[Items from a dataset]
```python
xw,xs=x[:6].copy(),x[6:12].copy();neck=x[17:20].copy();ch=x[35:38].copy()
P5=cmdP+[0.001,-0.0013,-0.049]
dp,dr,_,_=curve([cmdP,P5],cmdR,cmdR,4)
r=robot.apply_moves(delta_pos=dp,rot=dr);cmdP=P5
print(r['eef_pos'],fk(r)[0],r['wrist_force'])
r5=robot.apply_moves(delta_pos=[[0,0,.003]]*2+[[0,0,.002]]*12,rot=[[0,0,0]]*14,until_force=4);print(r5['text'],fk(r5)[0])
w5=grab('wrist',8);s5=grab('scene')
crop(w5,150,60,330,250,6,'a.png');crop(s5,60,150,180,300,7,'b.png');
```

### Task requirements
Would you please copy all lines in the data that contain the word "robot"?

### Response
r=robot.apply_moves(delta_pos=dp,rot=dr);cmdP=P5
r5=robot.apply_moves(delta_pos=[[0,0,.003]]*2+[[0,0,.002]]*12,rot=[[0,0,0]]*14,until_force=4);print(r5['text'],fk(r5)[0])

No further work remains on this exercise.